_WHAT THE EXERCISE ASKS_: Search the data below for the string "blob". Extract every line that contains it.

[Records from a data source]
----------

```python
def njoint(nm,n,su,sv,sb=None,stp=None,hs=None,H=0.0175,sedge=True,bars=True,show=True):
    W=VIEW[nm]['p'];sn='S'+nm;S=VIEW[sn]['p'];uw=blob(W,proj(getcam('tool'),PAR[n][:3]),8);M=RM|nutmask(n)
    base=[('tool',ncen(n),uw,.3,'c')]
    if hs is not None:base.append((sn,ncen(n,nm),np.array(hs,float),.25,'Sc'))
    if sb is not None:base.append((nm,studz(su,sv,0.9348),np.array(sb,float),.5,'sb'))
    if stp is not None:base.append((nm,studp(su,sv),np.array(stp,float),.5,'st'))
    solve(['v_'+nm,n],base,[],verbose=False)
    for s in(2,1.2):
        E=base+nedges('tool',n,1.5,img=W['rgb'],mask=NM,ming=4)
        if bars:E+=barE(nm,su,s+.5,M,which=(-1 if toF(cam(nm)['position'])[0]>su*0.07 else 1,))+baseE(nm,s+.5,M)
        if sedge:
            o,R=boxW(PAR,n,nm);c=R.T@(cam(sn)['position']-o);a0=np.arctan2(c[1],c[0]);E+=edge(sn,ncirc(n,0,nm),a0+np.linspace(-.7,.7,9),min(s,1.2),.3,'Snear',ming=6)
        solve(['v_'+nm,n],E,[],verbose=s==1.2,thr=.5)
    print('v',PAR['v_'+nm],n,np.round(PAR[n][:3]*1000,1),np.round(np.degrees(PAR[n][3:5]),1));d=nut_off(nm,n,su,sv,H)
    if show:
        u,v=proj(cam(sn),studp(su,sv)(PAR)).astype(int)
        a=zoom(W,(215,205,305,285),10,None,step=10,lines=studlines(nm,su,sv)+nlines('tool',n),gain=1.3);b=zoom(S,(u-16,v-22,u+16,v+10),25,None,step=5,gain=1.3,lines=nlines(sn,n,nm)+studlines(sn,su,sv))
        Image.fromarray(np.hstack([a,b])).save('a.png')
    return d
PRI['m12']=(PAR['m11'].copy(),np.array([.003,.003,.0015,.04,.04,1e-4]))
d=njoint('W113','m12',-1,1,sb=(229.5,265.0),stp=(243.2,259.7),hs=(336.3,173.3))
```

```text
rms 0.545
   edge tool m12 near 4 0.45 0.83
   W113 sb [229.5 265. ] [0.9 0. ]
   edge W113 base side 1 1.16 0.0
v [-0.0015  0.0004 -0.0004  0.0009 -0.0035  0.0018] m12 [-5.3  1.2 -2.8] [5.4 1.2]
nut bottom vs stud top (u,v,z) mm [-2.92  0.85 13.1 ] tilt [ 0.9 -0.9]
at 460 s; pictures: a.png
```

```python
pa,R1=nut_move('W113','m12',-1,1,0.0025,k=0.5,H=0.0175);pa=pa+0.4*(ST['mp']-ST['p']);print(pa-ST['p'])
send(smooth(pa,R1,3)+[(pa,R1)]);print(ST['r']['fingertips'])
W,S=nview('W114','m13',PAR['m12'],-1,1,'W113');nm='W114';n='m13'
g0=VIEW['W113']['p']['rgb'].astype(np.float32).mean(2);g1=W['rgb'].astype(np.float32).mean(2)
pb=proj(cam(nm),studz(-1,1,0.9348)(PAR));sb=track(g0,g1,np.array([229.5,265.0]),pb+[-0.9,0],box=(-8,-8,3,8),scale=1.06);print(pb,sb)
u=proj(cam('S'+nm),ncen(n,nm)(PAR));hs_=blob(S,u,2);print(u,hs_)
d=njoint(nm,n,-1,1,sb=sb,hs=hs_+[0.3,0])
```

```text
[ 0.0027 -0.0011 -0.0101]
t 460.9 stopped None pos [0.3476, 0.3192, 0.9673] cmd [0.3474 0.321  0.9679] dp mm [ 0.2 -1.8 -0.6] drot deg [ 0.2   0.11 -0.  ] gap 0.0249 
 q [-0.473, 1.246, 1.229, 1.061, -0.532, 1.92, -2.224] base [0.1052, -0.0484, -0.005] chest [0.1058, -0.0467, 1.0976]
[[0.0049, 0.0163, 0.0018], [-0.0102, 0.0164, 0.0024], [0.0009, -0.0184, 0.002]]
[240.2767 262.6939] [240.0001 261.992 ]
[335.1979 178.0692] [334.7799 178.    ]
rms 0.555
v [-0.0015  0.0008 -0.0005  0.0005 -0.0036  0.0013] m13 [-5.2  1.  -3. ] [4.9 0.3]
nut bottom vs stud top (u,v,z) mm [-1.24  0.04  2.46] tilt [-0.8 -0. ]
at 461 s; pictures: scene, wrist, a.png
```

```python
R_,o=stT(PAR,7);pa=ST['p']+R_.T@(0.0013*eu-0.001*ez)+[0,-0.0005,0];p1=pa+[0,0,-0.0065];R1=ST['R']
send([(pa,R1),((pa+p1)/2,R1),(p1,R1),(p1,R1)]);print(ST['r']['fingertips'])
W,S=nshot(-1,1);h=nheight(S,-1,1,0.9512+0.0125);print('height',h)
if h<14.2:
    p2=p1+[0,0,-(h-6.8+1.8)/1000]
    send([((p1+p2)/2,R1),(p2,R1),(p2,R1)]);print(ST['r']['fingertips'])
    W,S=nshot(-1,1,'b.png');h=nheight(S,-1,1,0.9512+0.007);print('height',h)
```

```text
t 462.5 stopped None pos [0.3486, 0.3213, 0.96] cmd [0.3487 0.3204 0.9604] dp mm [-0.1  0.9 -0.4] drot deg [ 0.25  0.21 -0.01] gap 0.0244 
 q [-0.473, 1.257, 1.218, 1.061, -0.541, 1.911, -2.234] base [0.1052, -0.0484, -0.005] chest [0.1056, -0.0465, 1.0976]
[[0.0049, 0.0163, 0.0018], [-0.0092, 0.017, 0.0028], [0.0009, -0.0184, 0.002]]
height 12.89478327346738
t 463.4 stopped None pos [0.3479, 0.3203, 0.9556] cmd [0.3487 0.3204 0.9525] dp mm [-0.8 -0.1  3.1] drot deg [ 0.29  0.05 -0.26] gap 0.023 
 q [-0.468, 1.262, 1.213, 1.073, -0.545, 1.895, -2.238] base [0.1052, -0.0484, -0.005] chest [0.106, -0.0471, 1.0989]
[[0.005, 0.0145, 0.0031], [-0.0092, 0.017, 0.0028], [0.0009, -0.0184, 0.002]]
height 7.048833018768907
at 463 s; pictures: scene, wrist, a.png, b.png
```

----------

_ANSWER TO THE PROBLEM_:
    W=VIEW[nm]['p'];sn='S'+nm;S=VIEW[sn]['p'];uw=blob(W,proj(getcam('tool'),PAR[n][:3]),8);M=RM|nutmask(n)
u=proj(cam('S'+nm),ncen(n,nm)(PAR));hs_=blob(S,u,2);print(u,hs_)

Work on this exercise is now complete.